Age at interview: 35
Background: Loretta has two children aged two and three and is divorced from their father. She lives in a large city. She is a lawyer and comes from an Anglo-Australian background.
Loretta and her ex-husband were living overseas when they started their family. Becoming parents put their relationship under significant strain, which intensified when their first child was diagnosed with a rare genetic condition. When their second child was eight weeks old Loretta and her ex-husband returned to Australia and separated. Loretta found this period lonely and emotionally very challenging.
Read excerpts from Loretta's interview
> Experiences of miscarriage - Loretta, a mother of two, described how she became depressed after having a miscarriage and dilation and curettage (D&C) overseas before she'd had children. She felt there was a lack of sensitivity toward her from health professionals.
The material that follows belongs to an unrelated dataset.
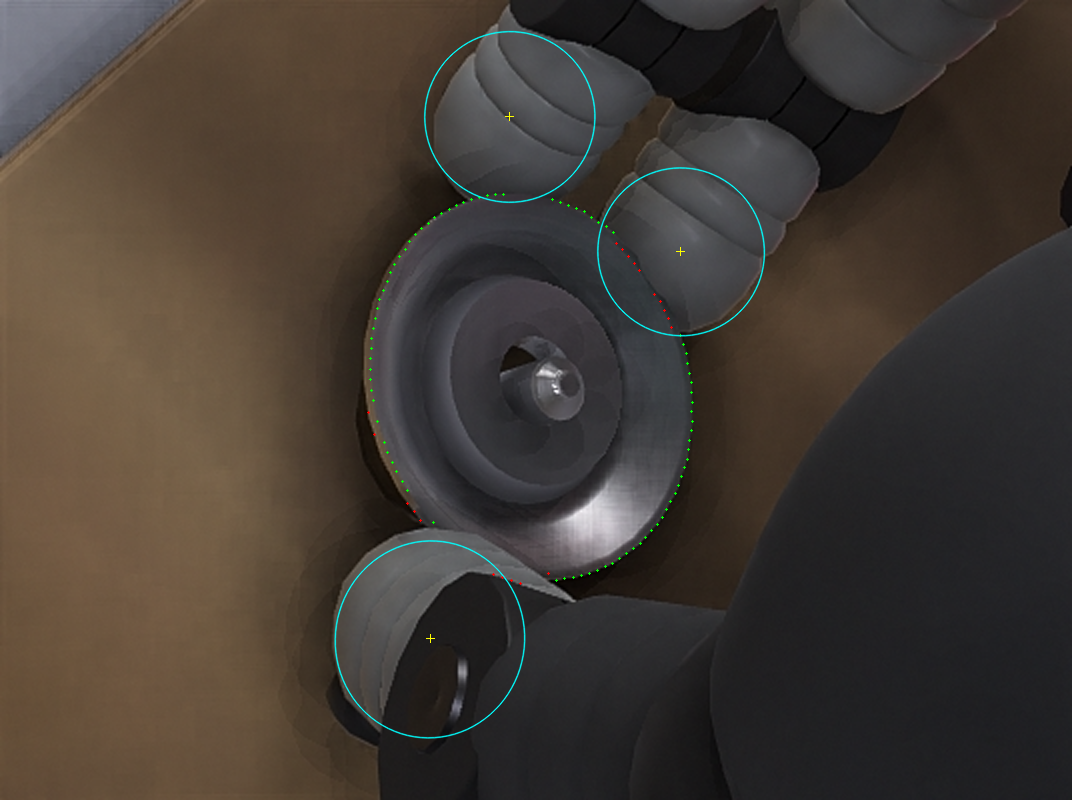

> Social support in early parenthood - Loretta described the 'huge difference' having her mum around made when her second child was a baby and her marriage was ending
> Becoming a parent - impact on identity and close relationships - Loretta whose relationship broke down after having children said parenthood 'held a mirror to what was there before, just I couldn't see it'
> Diverse families - Loretta, a lawyer and single mother of two children, felt strongly about stereotypes of single mums and stay-at mothers
More about Loretta
Loretta met her ex-husband in Australia and soon after they moved overseas where they found 'high-powered' jobs in a large city. Unexpectedly, Loretta had a miscarriage and a subsequent Dilation and Curettage (D&C) which she found traumatic. This experience led her to realise she wanted children and she and her ex-husband conceived soon after.
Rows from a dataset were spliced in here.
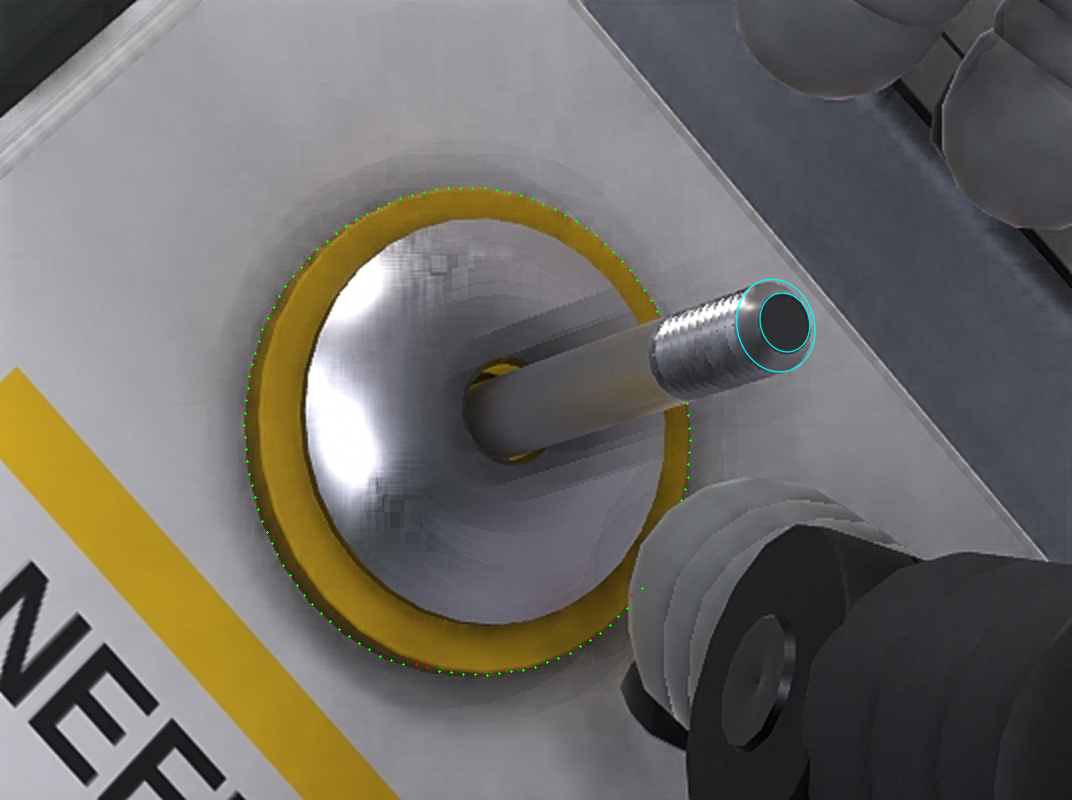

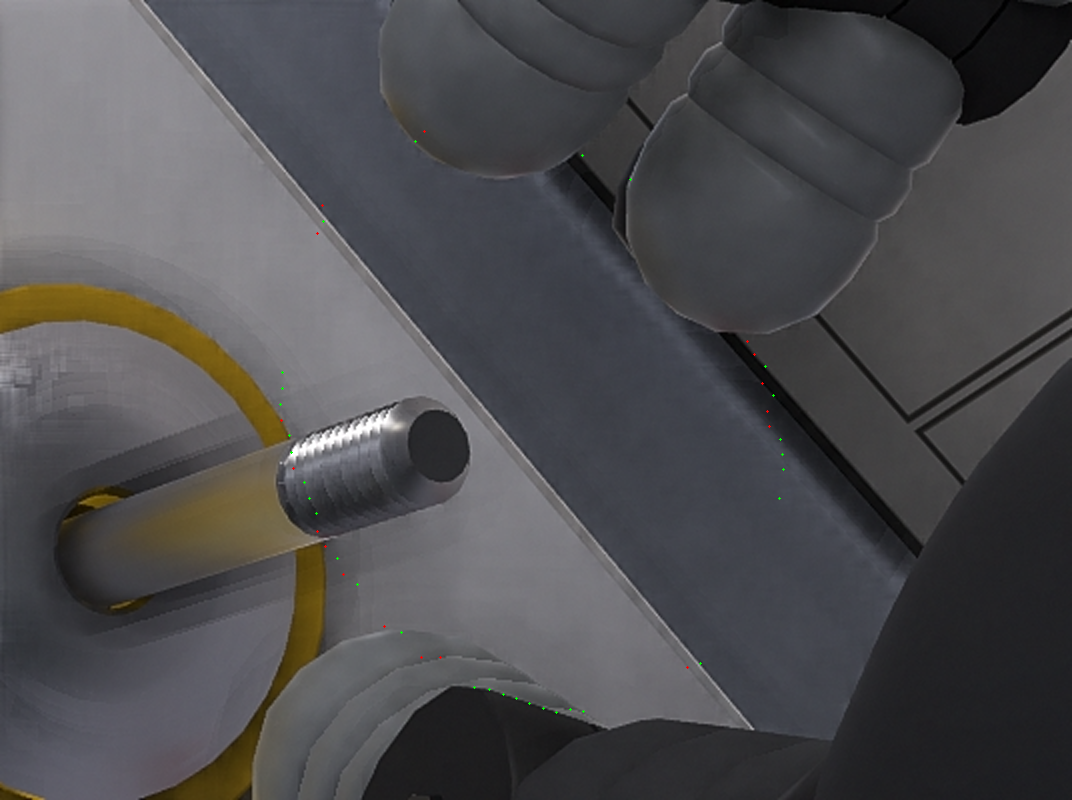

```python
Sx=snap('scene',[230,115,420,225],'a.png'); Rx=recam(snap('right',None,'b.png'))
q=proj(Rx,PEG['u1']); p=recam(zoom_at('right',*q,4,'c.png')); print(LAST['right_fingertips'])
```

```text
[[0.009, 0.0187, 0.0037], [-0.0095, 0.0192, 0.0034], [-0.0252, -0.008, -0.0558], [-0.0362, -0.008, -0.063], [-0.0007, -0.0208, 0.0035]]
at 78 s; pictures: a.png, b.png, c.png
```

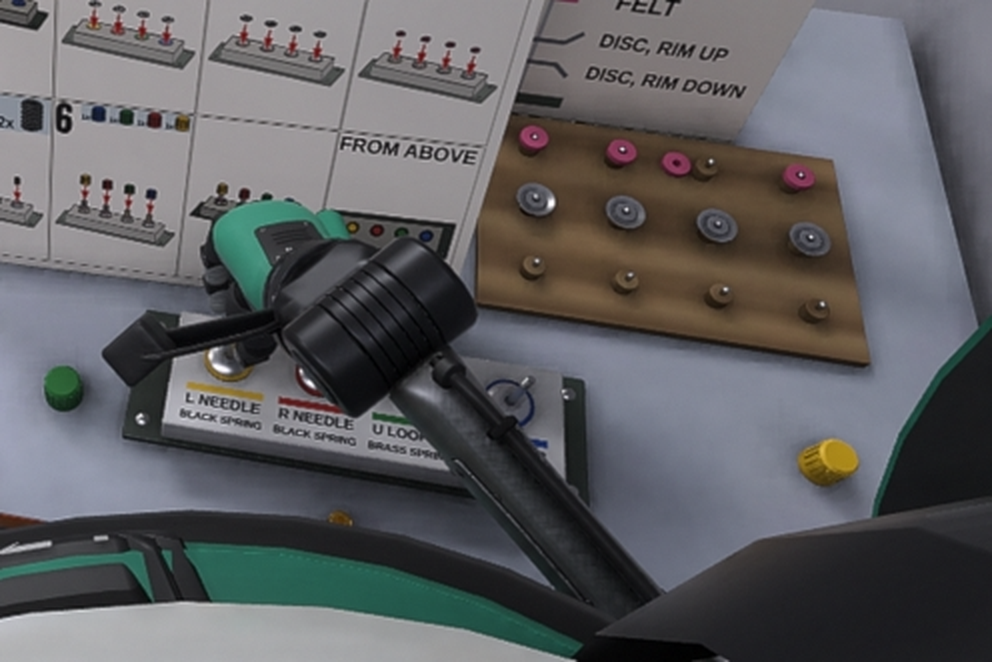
Once Loretta was pregnant, her relationship with her ex-husband became strained. She described him as acting strangely: staying out all night, hiding things from her, and not turning up for important appointments. Things worsened after their son was born and her ex-husband was subsequently diagnosed with a mood disorder. During her pregnancy and early days as a parent, Loretta said his behaviour caused her great anxiety. She did not talk to family or friends about her concerns, because she did not want to alarm them.
Loretta's son was slow to speak and crawl. During a visit to Australia when he was 10 months old, Loretta's mother expressed concerns about his development. Loretta had her son tested and he was eventually diagnosed with hemi hypertrophy, a rare genetic condition where one half of the body grows faster than the other. The testing process took many months and Loretta used up all of her annual and sick leave.
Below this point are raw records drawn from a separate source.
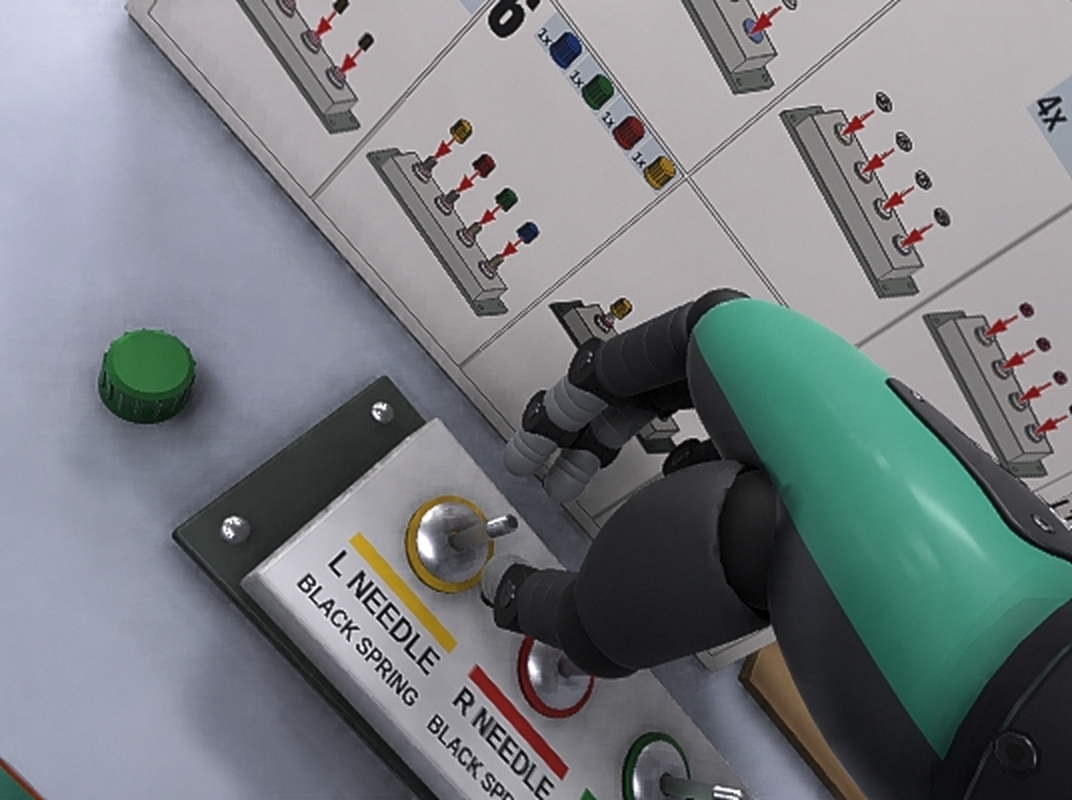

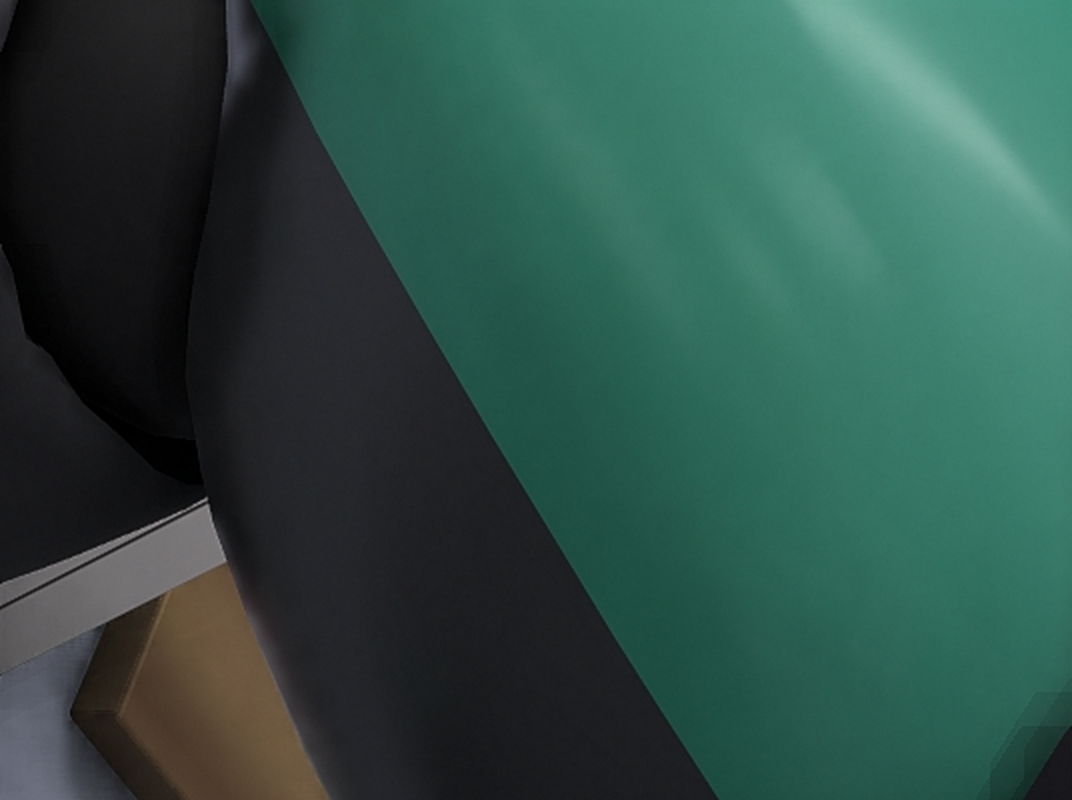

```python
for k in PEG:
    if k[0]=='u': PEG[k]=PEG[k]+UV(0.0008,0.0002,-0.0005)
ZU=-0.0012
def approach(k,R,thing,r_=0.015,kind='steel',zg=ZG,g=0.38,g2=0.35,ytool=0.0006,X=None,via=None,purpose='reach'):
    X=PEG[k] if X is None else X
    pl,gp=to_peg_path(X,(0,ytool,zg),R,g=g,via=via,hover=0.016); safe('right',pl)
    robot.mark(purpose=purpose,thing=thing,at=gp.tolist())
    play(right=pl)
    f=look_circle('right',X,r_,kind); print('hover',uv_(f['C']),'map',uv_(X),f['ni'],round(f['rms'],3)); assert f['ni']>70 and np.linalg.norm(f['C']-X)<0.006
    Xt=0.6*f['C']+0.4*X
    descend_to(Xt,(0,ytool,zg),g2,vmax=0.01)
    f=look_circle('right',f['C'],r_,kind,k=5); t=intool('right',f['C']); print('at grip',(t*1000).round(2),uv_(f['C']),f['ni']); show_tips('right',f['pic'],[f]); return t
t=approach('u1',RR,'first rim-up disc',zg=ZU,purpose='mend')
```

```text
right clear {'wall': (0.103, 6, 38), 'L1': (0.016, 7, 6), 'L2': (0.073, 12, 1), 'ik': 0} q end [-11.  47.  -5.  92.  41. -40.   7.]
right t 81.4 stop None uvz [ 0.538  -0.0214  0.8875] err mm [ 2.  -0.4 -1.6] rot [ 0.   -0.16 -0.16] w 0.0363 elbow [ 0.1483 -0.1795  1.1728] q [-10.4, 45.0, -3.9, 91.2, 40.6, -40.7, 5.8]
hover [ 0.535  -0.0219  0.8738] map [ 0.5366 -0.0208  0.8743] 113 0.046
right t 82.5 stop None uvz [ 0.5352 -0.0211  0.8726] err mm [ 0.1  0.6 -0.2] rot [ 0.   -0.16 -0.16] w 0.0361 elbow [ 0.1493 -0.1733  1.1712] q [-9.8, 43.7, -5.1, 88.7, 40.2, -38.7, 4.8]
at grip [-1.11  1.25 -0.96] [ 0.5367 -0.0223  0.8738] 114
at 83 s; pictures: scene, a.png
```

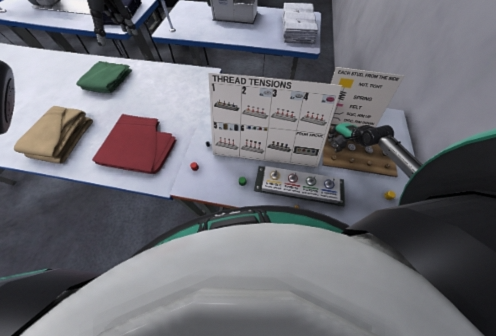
During this period, Loretta also lacked emotional support. Her ex-husband did not believe there was a problem until they had a confirmed diagnosis, and her family were in Australia. Because the condition is uncommon, Loretta could not find a support group. She eventually found a few blogs and someone whose child had a similar condition. They were able to talk, which gave Loretta 'an immense sense of relief'. Fortunately Loretta's son is on the milder end of the spectrum. Nonetheless, he needed a lot of extra care, and Loretta described this period as stressful and very lonely.
During this time Loretta became pregnant and gave birth to her daughter. She was anxious about her daughter inheriting the same genetic condition, and 'grieving the loss' of both her relationship and her imagined 'perfect firstborn'. She felt emotionally fragile and sad. A week after their daughter was borm, Loretta and her husband seperated. Soon afterwards, Loretta resigned from her job, and she, her ex-husband and their children returned to Australia. Loretta spent her first six weeks on her parents' couch, having nowhere else to go.
Loretta found the experiences of having children in a foreign country, having them so close together, and simultaneously dealing with her son's diagnosis and the breakdown of her marriage 'very dramatic' and incredibly confronting. She had supportive friends overseas, but chose not to share what she was experiencing with many people.
Two and half years on Loretta's life is completely different. She believes strong support from family and friends helped her get through these experiences. Loretta also thinks having children is an isolating event in itself. Her advice to others experiencing similar circumstances is 'to seek any help' and to 'be very, very vocal' about your needs and your children's needs.